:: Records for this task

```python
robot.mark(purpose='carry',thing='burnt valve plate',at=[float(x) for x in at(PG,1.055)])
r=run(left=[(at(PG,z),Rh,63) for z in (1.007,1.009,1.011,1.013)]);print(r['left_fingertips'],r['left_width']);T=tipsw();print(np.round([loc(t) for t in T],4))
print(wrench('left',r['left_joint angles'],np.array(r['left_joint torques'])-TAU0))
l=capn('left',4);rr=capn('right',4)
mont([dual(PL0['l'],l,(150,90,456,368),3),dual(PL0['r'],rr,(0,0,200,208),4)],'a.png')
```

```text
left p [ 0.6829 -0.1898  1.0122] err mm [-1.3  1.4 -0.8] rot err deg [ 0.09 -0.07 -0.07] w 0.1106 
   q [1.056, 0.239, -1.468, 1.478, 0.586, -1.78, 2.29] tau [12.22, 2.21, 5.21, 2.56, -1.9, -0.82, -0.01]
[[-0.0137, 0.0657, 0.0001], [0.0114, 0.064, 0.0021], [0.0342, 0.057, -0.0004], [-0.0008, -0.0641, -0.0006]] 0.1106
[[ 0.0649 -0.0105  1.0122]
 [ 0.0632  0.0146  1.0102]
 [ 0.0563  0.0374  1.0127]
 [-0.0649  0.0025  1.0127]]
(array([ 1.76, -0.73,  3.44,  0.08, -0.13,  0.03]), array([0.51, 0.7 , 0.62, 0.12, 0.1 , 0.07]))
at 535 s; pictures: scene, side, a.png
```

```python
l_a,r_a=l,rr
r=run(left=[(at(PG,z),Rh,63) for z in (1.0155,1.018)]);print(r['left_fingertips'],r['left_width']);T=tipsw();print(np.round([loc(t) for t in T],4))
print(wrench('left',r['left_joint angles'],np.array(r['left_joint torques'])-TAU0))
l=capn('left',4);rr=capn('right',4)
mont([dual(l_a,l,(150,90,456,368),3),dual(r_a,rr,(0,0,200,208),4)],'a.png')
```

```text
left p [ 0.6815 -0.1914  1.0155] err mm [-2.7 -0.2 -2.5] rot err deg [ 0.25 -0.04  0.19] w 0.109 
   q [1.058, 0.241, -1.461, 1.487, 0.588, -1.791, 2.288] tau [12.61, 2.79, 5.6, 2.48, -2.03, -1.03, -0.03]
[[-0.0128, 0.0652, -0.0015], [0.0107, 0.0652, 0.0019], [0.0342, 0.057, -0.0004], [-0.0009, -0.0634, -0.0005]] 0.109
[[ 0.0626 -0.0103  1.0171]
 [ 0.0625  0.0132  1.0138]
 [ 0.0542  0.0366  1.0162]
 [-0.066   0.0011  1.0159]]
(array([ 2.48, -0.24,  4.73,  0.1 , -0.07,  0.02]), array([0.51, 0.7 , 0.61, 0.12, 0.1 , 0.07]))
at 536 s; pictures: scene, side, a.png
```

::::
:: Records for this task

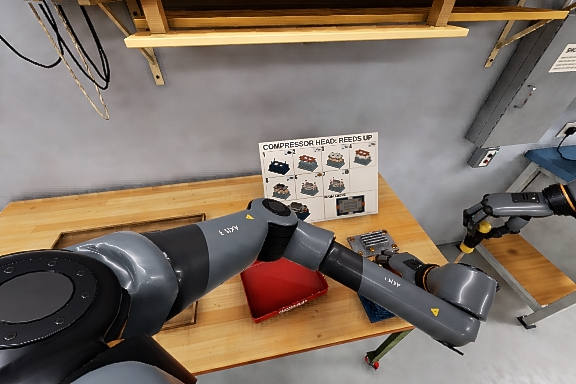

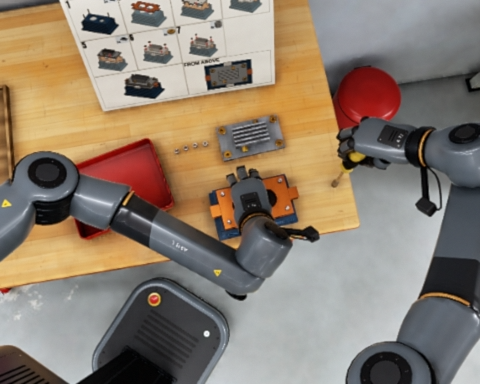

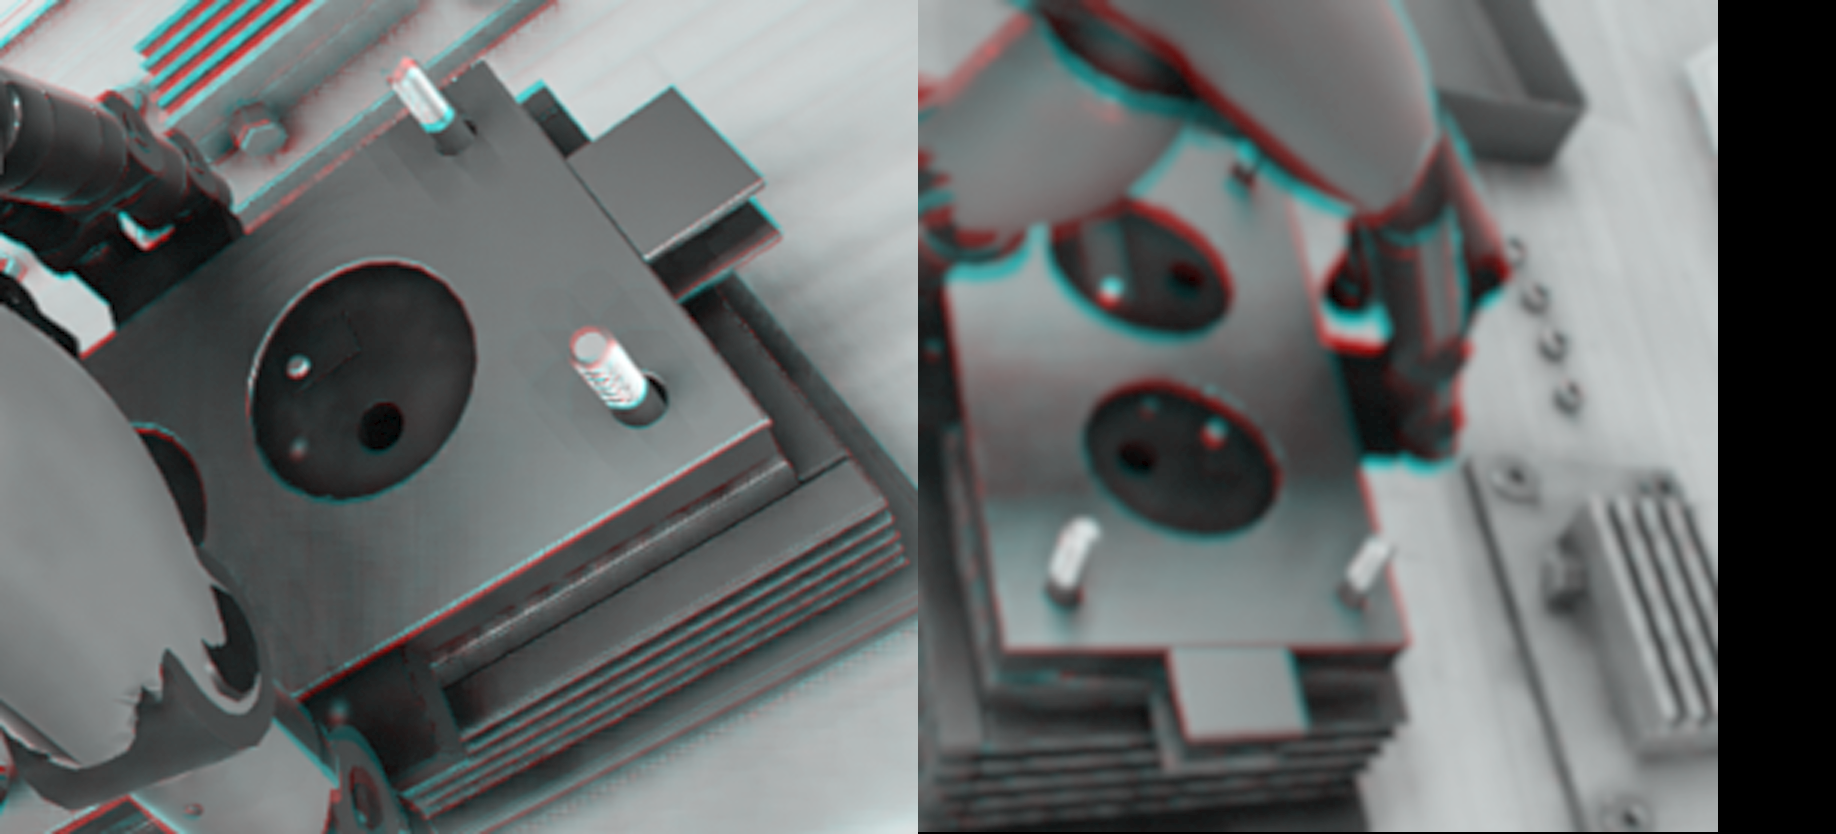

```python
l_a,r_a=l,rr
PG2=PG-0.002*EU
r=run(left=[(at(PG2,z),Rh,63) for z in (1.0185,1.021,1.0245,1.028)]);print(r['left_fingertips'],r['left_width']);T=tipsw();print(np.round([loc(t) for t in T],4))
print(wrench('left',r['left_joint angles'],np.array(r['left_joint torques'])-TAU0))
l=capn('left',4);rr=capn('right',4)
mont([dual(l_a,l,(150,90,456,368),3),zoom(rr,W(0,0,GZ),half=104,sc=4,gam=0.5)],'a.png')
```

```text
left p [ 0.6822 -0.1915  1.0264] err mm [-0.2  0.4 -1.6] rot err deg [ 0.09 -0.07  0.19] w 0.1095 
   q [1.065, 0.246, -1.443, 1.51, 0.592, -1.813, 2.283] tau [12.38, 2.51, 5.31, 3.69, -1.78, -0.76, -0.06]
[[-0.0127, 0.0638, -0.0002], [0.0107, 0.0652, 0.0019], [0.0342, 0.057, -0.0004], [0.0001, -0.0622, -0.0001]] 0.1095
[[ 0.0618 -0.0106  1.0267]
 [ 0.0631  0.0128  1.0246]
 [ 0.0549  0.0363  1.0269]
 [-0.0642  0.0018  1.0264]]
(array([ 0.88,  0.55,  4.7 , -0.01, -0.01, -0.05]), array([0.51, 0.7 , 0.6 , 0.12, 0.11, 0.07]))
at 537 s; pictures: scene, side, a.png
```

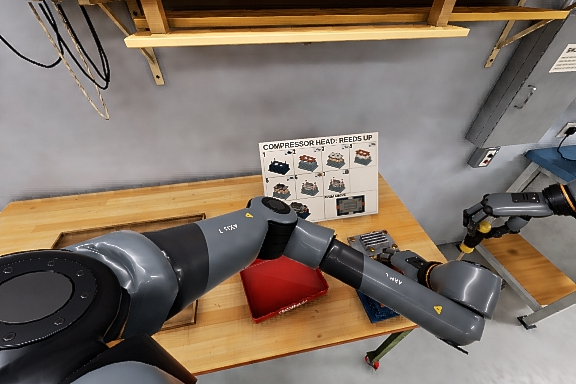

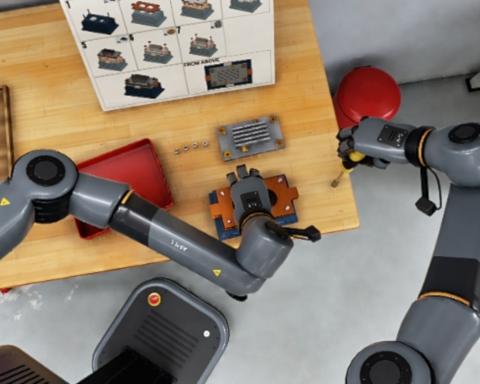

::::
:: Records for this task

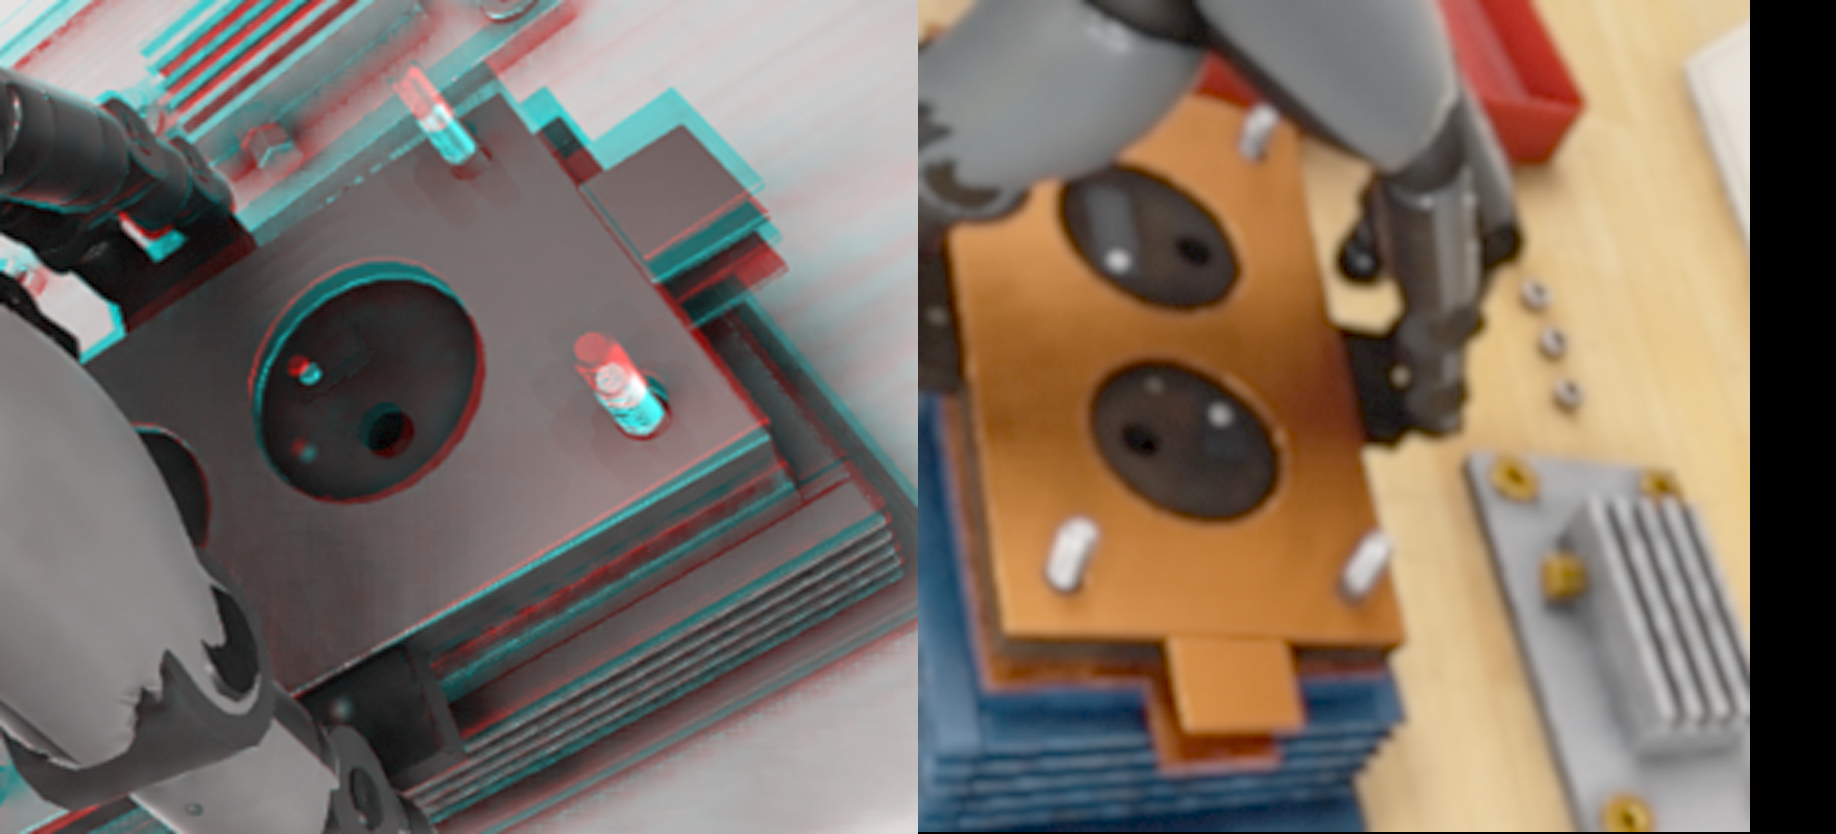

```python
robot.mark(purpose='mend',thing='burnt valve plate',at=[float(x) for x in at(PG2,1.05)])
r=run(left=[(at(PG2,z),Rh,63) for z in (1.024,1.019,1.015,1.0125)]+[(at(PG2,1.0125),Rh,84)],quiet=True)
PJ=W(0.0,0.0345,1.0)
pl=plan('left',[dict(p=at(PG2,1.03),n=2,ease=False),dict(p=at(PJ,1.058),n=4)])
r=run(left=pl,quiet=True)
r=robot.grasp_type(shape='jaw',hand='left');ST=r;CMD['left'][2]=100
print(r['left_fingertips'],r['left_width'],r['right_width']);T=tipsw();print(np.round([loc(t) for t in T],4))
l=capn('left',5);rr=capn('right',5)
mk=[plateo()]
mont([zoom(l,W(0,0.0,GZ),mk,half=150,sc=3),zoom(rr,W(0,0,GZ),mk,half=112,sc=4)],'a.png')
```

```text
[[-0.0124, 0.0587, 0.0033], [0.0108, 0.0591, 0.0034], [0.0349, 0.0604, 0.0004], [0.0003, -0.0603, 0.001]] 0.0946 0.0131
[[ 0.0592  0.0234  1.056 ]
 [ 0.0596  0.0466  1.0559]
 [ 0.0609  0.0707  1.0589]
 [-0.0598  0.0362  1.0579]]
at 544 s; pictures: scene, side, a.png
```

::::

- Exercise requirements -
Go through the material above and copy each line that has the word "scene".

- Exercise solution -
at 535 s; pictures: scene, side, a.png
at 536 s; pictures: scene, side, a.png
at 537 s; pictures: scene, side, a.png
at 544 s; pictures: scene, side, a.png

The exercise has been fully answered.